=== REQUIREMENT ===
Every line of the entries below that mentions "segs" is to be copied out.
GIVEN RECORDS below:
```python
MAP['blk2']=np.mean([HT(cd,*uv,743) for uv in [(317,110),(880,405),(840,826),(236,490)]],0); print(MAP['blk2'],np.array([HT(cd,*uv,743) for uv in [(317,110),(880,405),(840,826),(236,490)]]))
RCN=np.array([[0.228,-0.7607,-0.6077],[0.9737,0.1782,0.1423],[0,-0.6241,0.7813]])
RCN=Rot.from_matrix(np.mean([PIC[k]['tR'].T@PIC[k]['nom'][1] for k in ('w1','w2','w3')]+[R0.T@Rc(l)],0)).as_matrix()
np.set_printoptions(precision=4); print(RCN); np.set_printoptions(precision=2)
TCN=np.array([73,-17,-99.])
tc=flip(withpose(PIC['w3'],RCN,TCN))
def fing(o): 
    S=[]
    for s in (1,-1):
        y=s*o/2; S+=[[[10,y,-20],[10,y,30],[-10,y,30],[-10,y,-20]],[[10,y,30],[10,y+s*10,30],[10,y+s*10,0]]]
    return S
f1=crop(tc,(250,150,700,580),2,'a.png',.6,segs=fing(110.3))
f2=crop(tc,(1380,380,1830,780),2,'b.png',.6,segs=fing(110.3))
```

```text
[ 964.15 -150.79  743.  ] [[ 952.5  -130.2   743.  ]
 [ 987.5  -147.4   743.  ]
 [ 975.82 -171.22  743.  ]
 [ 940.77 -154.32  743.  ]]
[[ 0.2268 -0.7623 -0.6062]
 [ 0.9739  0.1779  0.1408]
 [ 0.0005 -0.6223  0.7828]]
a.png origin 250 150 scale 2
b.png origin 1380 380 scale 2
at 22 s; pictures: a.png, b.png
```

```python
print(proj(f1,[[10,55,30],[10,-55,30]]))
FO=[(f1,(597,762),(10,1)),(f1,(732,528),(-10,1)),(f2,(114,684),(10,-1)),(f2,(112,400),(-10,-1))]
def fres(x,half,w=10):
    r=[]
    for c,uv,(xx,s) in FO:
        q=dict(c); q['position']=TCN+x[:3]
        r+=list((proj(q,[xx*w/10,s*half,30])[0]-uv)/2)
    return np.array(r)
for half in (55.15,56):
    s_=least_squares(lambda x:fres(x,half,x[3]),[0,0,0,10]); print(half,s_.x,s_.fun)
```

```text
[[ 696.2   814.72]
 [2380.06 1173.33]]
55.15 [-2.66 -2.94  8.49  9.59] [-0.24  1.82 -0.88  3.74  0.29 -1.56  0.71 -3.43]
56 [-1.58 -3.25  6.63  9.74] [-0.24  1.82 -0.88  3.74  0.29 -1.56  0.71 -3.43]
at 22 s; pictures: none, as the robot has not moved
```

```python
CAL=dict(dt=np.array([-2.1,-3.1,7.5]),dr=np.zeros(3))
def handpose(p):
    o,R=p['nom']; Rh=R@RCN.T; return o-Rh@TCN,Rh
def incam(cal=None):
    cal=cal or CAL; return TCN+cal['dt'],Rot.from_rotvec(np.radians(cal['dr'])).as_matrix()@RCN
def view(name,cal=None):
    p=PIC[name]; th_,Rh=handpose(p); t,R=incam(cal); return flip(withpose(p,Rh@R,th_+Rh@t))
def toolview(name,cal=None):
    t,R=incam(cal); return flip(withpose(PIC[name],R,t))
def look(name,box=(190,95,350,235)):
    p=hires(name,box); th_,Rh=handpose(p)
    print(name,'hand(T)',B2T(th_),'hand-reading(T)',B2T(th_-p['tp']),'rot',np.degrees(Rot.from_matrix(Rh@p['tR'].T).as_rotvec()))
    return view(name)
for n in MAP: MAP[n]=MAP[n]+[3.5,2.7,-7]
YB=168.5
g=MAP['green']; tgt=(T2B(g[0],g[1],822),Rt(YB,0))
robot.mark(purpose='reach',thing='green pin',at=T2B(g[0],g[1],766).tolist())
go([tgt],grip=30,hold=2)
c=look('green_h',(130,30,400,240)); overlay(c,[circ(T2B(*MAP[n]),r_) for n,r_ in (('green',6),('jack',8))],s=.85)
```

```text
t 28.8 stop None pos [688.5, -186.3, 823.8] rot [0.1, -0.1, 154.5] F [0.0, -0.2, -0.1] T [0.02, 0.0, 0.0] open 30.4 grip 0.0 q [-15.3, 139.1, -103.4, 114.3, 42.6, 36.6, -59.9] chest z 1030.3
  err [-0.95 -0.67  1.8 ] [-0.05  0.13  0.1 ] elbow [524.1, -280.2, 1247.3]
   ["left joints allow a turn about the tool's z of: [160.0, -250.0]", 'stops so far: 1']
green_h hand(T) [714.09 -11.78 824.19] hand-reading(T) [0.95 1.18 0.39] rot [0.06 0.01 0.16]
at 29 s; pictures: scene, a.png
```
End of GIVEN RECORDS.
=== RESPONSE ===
f1=crop(tc,(250,150,700,580),2,'a.png',.6,segs=fing(110.3))
f2=crop(tc,(1380,380,1830,780),2,'b.png',.6,segs=fing(110.3))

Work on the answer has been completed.